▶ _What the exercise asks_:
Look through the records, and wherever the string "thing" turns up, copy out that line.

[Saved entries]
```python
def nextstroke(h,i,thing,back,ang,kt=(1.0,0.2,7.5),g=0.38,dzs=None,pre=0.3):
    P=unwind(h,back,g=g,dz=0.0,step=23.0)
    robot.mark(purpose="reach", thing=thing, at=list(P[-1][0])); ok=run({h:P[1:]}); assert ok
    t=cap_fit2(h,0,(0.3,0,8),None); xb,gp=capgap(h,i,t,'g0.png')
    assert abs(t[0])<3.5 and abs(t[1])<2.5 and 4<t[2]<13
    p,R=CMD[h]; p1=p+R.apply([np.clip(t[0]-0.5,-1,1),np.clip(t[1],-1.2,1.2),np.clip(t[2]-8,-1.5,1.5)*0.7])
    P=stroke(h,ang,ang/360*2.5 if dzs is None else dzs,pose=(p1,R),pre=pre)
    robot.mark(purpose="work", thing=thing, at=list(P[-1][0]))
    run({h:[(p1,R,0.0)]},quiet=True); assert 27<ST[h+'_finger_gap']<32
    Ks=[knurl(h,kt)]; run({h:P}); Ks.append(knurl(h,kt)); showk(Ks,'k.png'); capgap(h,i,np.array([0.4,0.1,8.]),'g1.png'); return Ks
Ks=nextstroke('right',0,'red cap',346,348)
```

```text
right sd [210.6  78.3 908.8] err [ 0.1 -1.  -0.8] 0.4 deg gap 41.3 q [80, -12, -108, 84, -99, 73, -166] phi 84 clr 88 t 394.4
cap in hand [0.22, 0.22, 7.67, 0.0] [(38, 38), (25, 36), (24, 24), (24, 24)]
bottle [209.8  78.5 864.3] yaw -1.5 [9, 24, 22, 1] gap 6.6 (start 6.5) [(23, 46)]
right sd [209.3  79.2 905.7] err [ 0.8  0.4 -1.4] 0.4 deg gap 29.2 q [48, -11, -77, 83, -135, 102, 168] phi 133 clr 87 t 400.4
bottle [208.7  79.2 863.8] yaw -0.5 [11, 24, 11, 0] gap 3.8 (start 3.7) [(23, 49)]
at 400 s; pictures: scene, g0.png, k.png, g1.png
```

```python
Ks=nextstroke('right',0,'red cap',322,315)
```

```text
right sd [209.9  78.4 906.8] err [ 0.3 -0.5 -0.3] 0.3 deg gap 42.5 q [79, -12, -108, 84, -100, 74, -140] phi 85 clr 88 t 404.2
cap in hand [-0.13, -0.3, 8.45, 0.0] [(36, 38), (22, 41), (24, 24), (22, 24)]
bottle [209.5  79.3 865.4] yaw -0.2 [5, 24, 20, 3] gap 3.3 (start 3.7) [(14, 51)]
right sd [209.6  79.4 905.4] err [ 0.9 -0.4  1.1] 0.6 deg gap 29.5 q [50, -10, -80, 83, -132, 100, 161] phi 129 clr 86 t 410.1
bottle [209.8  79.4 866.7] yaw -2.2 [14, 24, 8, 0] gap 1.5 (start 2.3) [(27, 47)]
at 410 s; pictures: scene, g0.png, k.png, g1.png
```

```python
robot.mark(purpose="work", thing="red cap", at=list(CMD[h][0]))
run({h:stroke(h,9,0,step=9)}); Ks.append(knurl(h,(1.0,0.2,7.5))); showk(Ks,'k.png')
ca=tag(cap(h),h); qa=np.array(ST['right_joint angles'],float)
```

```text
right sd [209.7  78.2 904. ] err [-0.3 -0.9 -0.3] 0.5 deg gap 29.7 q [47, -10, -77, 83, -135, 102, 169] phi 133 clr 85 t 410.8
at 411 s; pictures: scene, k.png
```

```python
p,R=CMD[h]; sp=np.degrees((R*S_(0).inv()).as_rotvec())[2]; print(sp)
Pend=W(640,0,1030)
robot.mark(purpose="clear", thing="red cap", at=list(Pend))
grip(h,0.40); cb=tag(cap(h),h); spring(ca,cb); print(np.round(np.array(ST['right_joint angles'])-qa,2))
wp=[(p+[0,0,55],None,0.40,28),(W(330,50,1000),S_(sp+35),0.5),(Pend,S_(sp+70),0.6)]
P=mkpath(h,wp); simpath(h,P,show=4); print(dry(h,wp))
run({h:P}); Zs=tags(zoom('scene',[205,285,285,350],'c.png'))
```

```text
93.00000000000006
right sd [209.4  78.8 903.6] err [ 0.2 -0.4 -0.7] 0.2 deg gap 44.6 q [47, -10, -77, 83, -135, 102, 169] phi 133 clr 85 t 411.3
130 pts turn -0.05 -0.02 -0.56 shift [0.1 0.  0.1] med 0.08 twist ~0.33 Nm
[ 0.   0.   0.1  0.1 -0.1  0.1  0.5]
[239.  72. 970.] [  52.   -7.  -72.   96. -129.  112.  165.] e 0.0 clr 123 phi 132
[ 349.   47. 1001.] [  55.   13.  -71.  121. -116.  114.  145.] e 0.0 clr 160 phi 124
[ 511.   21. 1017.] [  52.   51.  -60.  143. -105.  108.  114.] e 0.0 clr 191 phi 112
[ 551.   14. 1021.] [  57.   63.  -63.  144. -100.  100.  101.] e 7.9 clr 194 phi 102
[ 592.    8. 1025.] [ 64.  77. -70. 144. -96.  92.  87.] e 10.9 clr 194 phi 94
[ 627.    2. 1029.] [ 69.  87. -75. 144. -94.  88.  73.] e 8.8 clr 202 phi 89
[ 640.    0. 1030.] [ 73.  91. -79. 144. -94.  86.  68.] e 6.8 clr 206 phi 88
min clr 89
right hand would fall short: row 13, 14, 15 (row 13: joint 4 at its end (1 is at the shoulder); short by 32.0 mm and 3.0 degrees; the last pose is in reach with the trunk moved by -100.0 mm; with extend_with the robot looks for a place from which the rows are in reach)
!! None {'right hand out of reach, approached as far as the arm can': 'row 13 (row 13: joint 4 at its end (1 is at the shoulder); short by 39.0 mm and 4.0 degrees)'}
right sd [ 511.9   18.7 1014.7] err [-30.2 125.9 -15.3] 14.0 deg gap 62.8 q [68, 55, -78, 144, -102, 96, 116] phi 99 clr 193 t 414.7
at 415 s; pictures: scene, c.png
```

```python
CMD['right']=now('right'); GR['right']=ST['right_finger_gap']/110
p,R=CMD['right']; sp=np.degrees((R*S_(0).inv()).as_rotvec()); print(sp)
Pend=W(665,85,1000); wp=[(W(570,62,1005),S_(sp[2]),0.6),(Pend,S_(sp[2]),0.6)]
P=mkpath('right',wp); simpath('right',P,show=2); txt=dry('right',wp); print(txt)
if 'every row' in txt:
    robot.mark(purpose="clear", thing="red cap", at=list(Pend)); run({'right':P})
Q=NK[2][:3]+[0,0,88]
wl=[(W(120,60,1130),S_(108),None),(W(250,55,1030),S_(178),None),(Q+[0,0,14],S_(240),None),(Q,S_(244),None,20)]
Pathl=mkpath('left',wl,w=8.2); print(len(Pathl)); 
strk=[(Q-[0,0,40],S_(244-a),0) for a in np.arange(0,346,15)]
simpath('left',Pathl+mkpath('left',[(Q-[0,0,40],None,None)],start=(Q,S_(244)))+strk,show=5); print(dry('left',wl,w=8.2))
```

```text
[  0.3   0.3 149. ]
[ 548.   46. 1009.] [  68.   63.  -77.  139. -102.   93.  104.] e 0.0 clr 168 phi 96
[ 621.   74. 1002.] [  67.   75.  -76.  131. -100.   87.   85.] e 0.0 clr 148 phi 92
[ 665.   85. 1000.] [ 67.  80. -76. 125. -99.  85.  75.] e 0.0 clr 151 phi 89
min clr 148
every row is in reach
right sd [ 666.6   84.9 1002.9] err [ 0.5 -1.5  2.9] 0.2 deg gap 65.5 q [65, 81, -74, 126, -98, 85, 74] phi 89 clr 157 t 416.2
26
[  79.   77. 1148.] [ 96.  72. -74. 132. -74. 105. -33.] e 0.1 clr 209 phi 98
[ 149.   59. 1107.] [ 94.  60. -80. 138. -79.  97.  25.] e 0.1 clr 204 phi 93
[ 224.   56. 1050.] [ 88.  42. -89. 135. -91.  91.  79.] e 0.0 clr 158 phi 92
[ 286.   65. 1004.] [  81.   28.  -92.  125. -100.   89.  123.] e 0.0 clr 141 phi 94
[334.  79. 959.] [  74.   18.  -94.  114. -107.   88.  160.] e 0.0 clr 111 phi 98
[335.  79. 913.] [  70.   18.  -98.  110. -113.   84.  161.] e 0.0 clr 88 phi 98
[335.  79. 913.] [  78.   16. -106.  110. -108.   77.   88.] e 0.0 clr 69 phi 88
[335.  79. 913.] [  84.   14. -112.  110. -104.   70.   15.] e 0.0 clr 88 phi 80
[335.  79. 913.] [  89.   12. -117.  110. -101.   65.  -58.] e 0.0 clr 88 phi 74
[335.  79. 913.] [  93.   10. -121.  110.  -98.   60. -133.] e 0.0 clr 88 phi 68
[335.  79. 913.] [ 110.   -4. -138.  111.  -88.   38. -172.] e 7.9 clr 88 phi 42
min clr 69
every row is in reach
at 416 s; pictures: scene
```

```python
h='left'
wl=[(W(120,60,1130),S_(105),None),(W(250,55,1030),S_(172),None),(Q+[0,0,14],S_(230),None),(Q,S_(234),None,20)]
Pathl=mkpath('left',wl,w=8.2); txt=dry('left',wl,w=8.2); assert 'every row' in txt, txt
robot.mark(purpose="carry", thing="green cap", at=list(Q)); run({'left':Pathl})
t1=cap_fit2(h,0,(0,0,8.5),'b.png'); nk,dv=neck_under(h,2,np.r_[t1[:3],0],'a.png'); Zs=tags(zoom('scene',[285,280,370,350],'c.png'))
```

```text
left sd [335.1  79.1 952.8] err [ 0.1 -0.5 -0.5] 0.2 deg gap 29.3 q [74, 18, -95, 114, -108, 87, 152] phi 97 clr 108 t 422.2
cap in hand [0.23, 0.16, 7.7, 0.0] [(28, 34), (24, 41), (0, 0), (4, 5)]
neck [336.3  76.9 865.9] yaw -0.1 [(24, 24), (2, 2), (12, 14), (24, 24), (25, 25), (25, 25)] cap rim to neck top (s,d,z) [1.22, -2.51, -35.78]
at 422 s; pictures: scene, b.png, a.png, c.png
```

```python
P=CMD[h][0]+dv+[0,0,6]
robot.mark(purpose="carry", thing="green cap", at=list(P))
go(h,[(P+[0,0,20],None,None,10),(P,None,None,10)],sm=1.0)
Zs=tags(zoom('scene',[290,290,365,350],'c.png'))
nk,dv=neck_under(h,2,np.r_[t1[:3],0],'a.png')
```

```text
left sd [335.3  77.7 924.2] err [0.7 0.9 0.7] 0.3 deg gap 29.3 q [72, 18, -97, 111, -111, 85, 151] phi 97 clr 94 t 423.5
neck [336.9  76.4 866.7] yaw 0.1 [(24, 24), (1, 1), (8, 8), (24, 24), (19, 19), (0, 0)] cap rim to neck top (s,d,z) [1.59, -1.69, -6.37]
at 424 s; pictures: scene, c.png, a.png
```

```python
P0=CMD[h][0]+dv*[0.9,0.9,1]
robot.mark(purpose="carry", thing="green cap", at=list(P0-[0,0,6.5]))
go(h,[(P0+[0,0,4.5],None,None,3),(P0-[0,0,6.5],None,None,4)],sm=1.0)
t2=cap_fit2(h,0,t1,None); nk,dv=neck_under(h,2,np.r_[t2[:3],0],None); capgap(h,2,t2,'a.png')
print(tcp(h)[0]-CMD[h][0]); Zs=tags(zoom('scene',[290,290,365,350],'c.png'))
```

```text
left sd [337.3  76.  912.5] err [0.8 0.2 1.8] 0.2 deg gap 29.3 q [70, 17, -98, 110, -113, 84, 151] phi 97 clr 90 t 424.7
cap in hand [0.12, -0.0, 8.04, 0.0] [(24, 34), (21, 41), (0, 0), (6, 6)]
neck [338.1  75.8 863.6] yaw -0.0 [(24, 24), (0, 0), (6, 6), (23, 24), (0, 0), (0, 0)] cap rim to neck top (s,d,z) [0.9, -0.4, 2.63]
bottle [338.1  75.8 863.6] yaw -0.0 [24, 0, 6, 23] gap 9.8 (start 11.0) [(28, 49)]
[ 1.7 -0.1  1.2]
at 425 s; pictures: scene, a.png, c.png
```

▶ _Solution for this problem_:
def nextstroke(h,i,thing,back,ang,kt=(1.0,0.2,7.5),g=0.38,dzs=None,pre=0.3):
    robot.mark(purpose="reach", thing=thing, at=list(P[-1][0])); ok=run({h:P[1:]}); assert ok
    robot.mark(purpose="work", thing=thing, at=list(P[-1][0]))
robot.mark(purpose="work", thing="red cap", at=list(CMD[h][0]))
robot.mark(purpose="clear", thing="red cap", at=list(Pend))
    robot.mark(purpose="clear", thing="red cap", at=list(Pend)); run({'right':P})
robot.mark(purpose="carry", thing="green cap", at=list(Q)); run({'left':Pathl})
robot.mark(purpose="carry", thing="green cap", at=list(P))
robot.mark(purpose="carry", thing="green cap", at=list(P0-[0,0,6.5]))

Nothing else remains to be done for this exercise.